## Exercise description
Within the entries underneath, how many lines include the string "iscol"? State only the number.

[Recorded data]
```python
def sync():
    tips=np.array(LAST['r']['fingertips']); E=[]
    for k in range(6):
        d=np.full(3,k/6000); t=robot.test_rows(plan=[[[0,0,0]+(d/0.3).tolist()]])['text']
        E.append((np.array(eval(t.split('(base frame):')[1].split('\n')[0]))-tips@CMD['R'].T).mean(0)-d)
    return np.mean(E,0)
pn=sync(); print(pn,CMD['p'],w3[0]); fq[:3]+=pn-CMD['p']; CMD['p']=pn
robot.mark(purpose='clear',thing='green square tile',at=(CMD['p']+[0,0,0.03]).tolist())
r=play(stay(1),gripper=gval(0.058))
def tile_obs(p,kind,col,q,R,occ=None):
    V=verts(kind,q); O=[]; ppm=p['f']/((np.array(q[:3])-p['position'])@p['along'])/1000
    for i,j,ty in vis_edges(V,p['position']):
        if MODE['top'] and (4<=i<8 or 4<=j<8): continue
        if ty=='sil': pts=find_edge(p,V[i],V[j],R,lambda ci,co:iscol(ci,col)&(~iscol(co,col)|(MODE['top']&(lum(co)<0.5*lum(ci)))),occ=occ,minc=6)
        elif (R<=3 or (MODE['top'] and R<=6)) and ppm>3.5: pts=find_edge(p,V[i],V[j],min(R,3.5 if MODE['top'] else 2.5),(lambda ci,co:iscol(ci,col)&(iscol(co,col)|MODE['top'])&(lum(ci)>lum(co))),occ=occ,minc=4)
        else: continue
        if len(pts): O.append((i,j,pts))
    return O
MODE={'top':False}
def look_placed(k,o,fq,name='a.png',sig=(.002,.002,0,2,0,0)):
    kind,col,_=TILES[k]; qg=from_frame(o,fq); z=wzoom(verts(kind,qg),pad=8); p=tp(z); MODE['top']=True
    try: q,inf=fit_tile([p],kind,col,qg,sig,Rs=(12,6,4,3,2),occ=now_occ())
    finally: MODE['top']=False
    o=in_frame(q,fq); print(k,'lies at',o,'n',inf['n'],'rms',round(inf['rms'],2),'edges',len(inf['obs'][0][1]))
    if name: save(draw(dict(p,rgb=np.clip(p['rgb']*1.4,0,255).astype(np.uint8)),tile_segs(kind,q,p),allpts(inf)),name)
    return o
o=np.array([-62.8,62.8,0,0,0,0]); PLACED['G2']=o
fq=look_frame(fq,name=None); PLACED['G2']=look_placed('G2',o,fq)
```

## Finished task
2